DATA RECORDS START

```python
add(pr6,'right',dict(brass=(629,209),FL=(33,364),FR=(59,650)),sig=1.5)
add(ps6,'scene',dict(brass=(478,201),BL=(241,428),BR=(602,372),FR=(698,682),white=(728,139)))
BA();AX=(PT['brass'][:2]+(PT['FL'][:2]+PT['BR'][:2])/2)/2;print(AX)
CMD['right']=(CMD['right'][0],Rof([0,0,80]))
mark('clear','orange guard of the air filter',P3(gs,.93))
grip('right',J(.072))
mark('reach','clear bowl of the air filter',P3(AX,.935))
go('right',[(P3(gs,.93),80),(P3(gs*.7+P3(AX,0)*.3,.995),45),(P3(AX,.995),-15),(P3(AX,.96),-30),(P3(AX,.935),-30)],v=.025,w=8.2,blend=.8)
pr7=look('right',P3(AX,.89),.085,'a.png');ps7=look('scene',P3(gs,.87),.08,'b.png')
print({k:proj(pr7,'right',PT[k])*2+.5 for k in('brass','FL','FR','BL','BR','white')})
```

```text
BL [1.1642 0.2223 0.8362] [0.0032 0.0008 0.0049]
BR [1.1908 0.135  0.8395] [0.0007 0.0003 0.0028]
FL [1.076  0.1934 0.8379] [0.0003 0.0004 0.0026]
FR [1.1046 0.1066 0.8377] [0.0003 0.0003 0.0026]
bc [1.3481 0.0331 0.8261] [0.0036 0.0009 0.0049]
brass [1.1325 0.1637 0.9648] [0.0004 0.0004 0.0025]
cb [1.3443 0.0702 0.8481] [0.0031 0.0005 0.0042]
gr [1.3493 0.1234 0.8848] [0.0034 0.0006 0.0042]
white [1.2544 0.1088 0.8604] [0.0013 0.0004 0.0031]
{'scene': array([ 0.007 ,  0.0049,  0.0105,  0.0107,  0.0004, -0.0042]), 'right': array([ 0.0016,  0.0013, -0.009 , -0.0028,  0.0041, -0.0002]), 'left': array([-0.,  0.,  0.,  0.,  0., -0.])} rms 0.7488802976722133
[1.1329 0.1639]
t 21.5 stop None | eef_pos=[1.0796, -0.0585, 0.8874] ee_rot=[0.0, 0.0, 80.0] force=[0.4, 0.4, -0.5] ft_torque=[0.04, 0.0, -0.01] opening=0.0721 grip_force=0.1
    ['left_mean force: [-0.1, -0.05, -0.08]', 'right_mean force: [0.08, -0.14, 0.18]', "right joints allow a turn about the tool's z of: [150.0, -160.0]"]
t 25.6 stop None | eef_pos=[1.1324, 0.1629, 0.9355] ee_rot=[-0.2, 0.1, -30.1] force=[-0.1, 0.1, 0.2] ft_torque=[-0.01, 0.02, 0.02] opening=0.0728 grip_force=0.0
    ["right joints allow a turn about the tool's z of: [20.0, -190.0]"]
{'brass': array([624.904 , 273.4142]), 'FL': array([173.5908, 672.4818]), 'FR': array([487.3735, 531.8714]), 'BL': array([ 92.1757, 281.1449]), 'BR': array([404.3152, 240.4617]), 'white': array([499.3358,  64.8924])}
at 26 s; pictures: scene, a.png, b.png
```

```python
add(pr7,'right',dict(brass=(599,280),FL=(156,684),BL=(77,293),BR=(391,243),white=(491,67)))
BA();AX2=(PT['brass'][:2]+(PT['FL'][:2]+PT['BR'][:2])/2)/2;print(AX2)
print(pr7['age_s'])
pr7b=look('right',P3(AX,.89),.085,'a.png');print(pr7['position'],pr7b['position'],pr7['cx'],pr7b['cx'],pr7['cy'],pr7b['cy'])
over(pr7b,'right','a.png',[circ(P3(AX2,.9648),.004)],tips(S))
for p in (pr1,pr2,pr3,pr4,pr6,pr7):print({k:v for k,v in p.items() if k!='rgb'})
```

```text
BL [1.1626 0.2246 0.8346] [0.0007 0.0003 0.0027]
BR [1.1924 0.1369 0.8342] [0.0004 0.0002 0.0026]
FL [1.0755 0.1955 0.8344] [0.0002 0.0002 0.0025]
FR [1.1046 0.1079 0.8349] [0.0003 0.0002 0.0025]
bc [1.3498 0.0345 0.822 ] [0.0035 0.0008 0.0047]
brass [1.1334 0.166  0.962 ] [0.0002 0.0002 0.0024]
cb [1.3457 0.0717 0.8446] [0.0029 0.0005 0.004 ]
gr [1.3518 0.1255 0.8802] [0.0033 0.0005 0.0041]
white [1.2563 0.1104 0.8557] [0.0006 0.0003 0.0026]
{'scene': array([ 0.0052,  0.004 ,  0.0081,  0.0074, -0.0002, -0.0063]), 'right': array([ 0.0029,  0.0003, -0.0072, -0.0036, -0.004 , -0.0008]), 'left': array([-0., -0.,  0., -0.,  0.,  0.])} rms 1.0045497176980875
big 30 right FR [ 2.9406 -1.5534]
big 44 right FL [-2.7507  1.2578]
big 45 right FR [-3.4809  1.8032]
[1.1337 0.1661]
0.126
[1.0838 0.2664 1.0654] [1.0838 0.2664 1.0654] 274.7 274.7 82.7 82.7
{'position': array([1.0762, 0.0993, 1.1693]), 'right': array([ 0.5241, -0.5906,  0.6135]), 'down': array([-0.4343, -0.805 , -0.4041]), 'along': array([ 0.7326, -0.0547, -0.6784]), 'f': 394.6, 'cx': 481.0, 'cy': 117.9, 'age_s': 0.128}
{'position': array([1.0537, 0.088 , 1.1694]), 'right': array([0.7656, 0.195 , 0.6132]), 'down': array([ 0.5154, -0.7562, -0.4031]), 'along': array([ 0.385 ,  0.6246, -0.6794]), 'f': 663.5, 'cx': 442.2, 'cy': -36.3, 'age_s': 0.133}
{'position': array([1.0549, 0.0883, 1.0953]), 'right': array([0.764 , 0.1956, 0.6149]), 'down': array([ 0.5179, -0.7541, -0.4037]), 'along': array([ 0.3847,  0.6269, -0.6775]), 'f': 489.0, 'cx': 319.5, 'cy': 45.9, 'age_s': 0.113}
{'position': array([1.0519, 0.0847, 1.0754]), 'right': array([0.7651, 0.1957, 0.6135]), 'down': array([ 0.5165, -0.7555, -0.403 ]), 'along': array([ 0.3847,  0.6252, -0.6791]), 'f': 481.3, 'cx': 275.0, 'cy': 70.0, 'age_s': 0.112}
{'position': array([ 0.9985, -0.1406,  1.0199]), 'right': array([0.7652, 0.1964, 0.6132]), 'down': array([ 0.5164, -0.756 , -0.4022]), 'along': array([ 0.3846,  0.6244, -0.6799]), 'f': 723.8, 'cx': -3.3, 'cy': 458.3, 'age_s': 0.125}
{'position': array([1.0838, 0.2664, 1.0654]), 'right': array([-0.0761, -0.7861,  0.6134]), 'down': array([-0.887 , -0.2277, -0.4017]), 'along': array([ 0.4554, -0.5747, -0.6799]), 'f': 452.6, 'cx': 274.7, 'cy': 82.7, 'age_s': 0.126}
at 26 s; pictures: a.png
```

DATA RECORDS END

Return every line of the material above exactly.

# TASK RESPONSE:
```python
add(pr6,'right',dict(brass=(629,209),FL=(33,364),FR=(59,650)),sig=1.5)
add(ps6,'scene',dict(brass=(478,201),BL=(241,428),BR=(602,372),FR=(698,682),white=(728,139)))
BA();AX=(PT['brass'][:2]+(PT['FL'][:2]+PT['BR'][:2])/2)/2;print(AX)
CMD['right']=(CMD['right'][0],Rof([0,0,80]))
mark('clear','orange guard of the air filter',P3(gs,.93))
grip('right',J(.072))
mark('reach','clear bowl of the air filter',P3(AX,.935))
go('right',[(P3(gs,.93),80),(P3(gs*.7+P3(AX,0)*.3,.995),45),(P3(AX,.995),-15),(P3(AX,.96),-30),(P3(AX,.935),-30)],v=.025,w=8.2,blend=.8)
pr7=look('right',P3(AX,.89),.085,'a.png');ps7=look('scene',P3(gs,.87),.08,'b.png')
print({k:proj(pr7,'right',PT[k])*2+.5 for k in('brass','FL','FR','BL','BR','white')})
```

```text
BL [1.1642 0.2223 0.8362] [0.0032 0.0008 0.0049]
BR [1.1908 0.135  0.8395] [0.0007 0.0003 0.0028]
FL [1.076  0.1934 0.8379] [0.0003 0.0004 0.0026]
FR [1.1046 0.1066 0.8377] [0.0003 0.0003 0.0026]
bc [1.3481 0.0331 0.8261] [0.0036 0.0009 0.0049]
brass [1.1325 0.1637 0.9648] [0.0004 0.0004 0.0025]
cb [1.3443 0.0702 0.8481] [0.0031 0.0005 0.0042]
gr [1.3493 0.1234 0.8848] [0.0034 0.0006 0.0042]
white [1.2544 0.1088 0.8604] [0.0013 0.0004 0.0031]
{'scene': array([ 0.007 ,  0.0049,  0.0105,  0.0107,  0.0004, -0.0042]), 'right': array([ 0.0016,  0.0013, -0.009 , -0.0028,  0.0041, -0.0002]), 'left': array([-0.,  0.,  0.,  0.,  0., -0.])} rms 0.7488802976722133
[1.1329 0.1639]
t 21.5 stop None | eef_pos=[1.0796, -0.0585, 0.8874] ee_rot=[0.0, 0.0, 80.0] force=[0.4, 0.4, -0.5] ft_torque=[0.04, 0.0, -0.01] opening=0.0721 grip_force=0.1
    ['left_mean force: [-0.1, -0.05, -0.08]', 'right_mean force: [0.08, -0.14, 0.18]', "right joints allow a turn about the tool's z of: [150.0, -160.0]"]
t 25.6 stop None | eef_pos=[1.1324, 0.1629, 0.9355] ee_rot=[-0.2, 0.1, -30.1] force=[-0.1, 0.1, 0.2] ft_torque=[-0.01, 0.02, 0.02] opening=0.0728 grip_force=0.0
    ["right joints allow a turn about the tool's z of: [20.0, -190.0]"]
{'brass': array([624.904 , 273.4142]), 'FL': array([173.5908, 672.4818]), 'FR': array([487.3735, 531.8714]), 'BL': array([ 92.1757, 281.1449]), 'BR': array([404.3152, 240.4617]), 'white': array([499.3358,  64.8924])}
at 26 s; pictures: scene, a.png, b.png
```

```python
add(pr7,'right',dict(brass=(599,280),FL=(156,684),BL=(77,293),BR=(391,243),white=(491,67)))
BA();AX2=(PT['brass'][:2]+(PT['FL'][:2]+PT['BR'][:2])/2)/2;print(AX2)
print(pr7['age_s'])
pr7b=look('right',P3(AX,.89),.085,'a.png');print(pr7['position'],pr7b['position'],pr7['cx'],pr7b['cx'],pr7['cy'],pr7b['cy'])
over(pr7b,'right','a.png',[circ(P3(AX2,.9648),.004)],tips(S))
for p in (pr1,pr2,pr3,pr4,pr6,pr7):print({k:v for k,v in p.items() if k!='rgb'})
```

```text
BL [1.1626 0.2246 0.8346] [0.0007 0.0003 0.0027]
BR [1.1924 0.1369 0.8342] [0.0004 0.0002 0.0026]
FL [1.0755 0.1955 0.8344] [0.0002 0.0002 0.0025]
FR [1.1046 0.1079 0.8349] [0.0003 0.0002 0.0025]
bc [1.3498 0.0345 0.822 ] [0.0035 0.0008 0.0047]
brass [1.1334 0.166  0.962 ] [0.0002 0.0002 0.0024]
cb [1.3457 0.0717 0.8446] [0.0029 0.0005 0.004 ]
gr [1.3518 0.1255 0.8802] [0.0033 0.0005 0.0041]
white [1.2563 0.1104 0.8557] [0.0006 0.0003 0.0026]
{'scene': array([ 0.0052,  0.004 ,  0.0081,  0.0074, -0.0002, -0.0063]), 'right': array([ 0.0029,  0.0003, -0.0072, -0.0036, -0.004 , -0.0008]), 'left': array([-0., -0.,  0., -0.,  0.,  0.])} rms 1.0045497176980875
big 30 right FR [ 2.9406 -1.5534]
big 44 right FL [-2.7507  1.2578]
big 45 right FR [-3.4809  1.8032]
[1.1337 0.1661]
0.126
[1.0838 0.2664 1.0654] [1.0838 0.2664 1.0654] 274.7 274.7 82.7 82.7
{'position': array([1.0762, 0.0993, 1.1693]), 'right': array([ 0.5241, -0.5906,  0.6135]), 'down': array([-0.4343, -0.805 , -0.4041]), 'along': array([ 0.7326, -0.0547, -0.6784]), 'f': 394.6, 'cx': 481.0, 'cy': 117.9, 'age_s': 0.128}
{'position': array([1.0537, 0.088 , 1.1694]), 'right': array([0.7656, 0.195 , 0.6132]), 'down': array([ 0.5154, -0.7562, -0.4031]), 'along': array([ 0.385 ,  0.6246, -0.6794]), 'f': 663.5, 'cx': 442.2, 'cy': -36.3, 'age_s': 0.133}
{'position': array([1.0549, 0.0883, 1.0953]), 'right': array([0.764 , 0.1956, 0.6149]), 'down': array([ 0.5179, -0.7541, -0.4037]), 'along': array([ 0.3847,  0.6269, -0.6775]), 'f': 489.0, 'cx': 319.5, 'cy': 45.9, 'age_s': 0.113}
{'position': array([1.0519, 0.0847, 1.0754]), 'right': array([0.7651, 0.1957, 0.6135]), 'down': array([ 0.5165, -0.7555, -0.403 ]), 'along': array([ 0.3847,  0.6252, -0.6791]), 'f': 481.3, 'cx': 275.0, 'cy': 70.0, 'age_s': 0.112}
{'position': array([ 0.9985, -0.1406,  1.0199]), 'right': array([0.7652, 0.1964, 0.6132]), 'down': array([ 0.5164, -0.756 , -0.4022]), 'along': array([ 0.3846,  0.6244, -0.6799]), 'f': 723.8, 'cx': -3.3, 'cy': 458.3, 'age_s': 0.125}
{'position': array([1.0838, 0.2664, 1.0654]), 'right': array([-0.0761, -0.7861,  0.6134]), 'down': array([-0.887 , -0.2277, -0.4017]), 'along': array([ 0.4554, -0.5747, -0.6799]), 'f': 452.6, 'cx': 274.7, 'cy': 82.7, 'age_s': 0.126}
at 26 s; pictures: a.png
```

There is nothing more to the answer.